In programming I use closures (including nested functions) quite a lot.

So it feels natural to write nested code like this:

  let Z := union (X.powerset.replace (P := fun X' oX' 
    oX' = Y.powerset.replace (P := fun Y' oY' 
      oY' = power X' Y'
    ) (by sorry)
  ) (by sorry))

(The exact code is not the point, I'm talking more about the structure.)

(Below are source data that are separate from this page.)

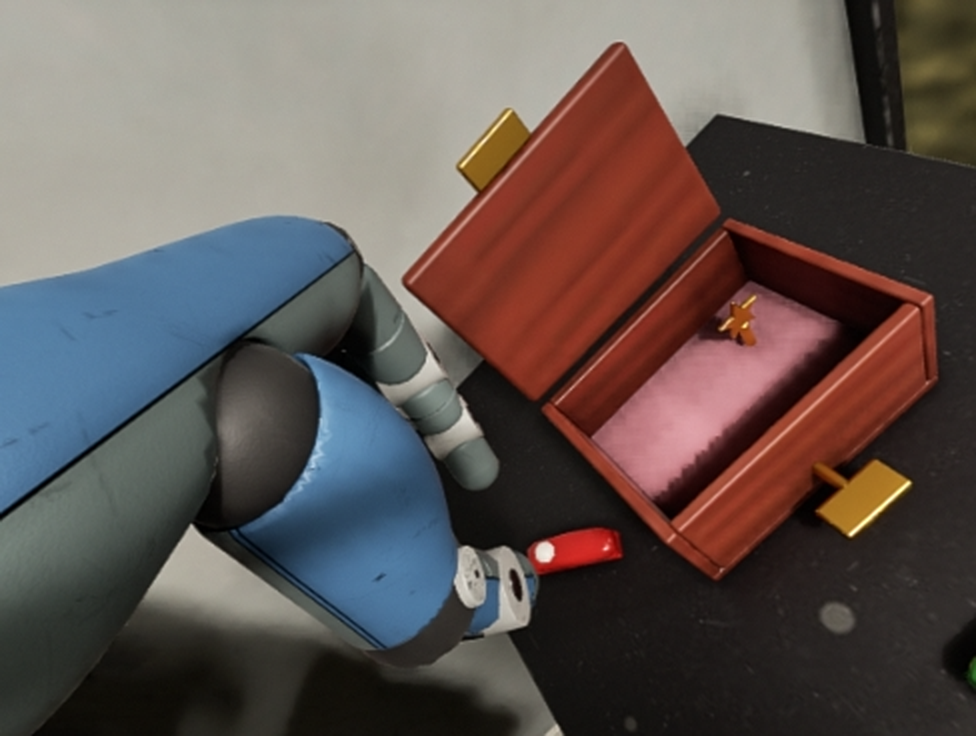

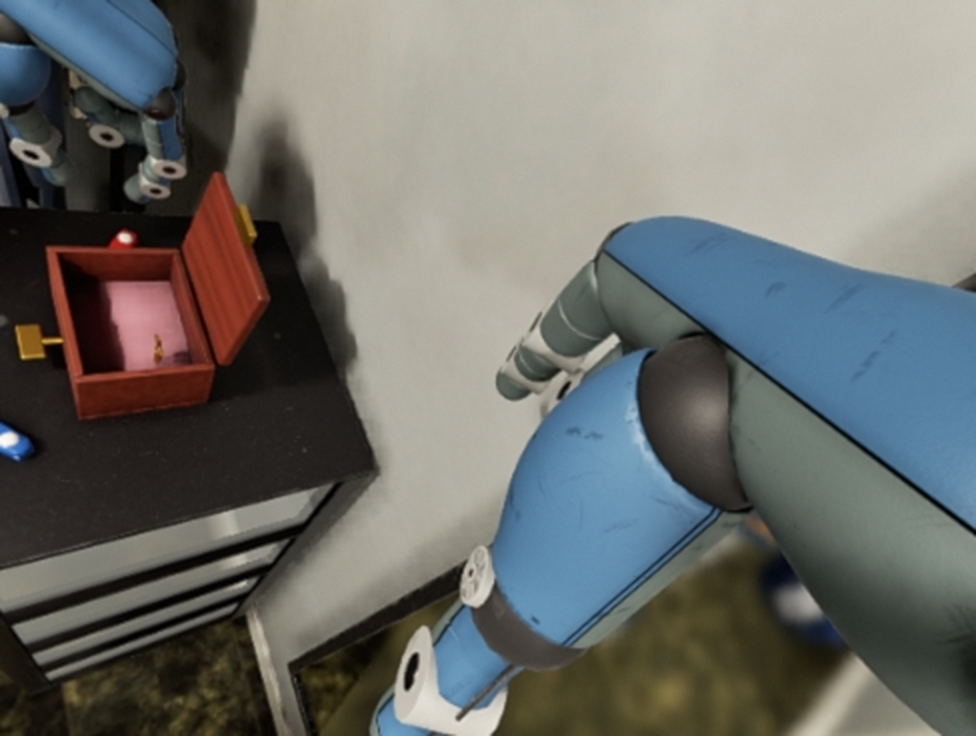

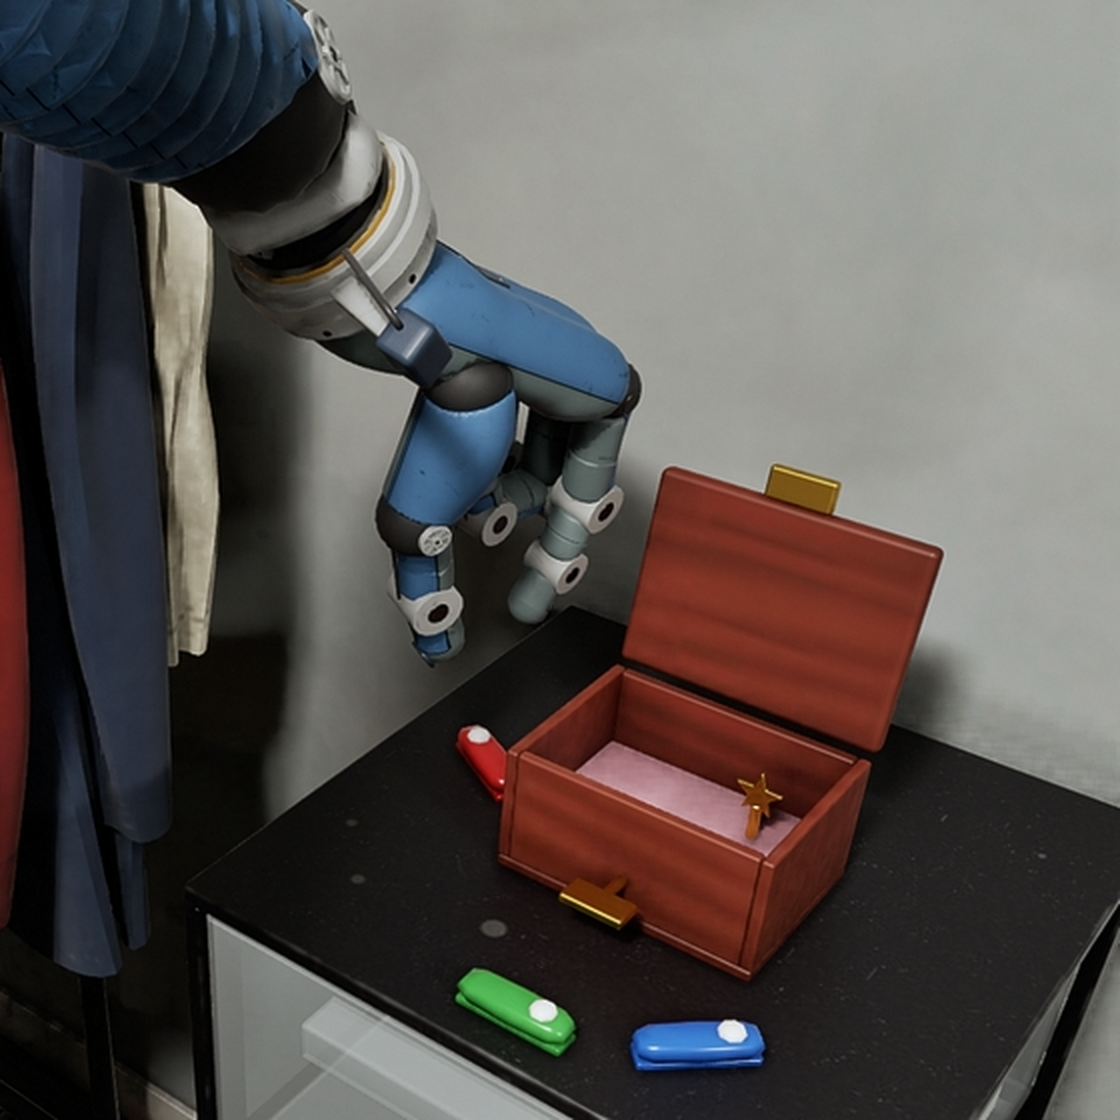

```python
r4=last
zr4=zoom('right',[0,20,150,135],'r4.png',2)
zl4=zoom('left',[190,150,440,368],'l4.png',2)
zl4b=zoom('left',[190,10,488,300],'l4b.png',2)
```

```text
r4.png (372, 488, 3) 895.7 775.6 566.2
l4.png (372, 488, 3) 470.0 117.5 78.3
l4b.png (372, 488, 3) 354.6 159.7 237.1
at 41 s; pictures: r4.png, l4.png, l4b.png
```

I have a function called power declared outside that does something like this:

  let power {A B: Set} (A' : A.powerset) (B' : B.powerset) :=
    have SA := (as_subset A').choose
    have SB := (as_subset B').choose
    SA ^ SB

  let Z := union (X.powerset.replace (P := fun X' oX' 
    -- ...
  ) (by sorry))

(I know it's probably wrong or doesn't make sense, that's not my point)

The reason I extracted it to top level is so I can try to prove something about it:

  let power {A B: Set} (A' : A.powerset) (B' : B.powerset) :=
    -- ...

  have power_spec {A B: Set} {A' : A.powerset} {B' : B.powerset} {F}
    (hF : F  power A' B') := by
    unfold power at hF
    exact (powerset_axiom F).mp hF

  let Z := union (X.powerset.replace (P := fun X' oX' 
    -- ...
  ) (by sorry))

And the reason I did that is to give myself at least some chance to unpack the structure of the nested thing I had in the beginning. So maybe I'll write some mock proofs that try to extract things out of that structure.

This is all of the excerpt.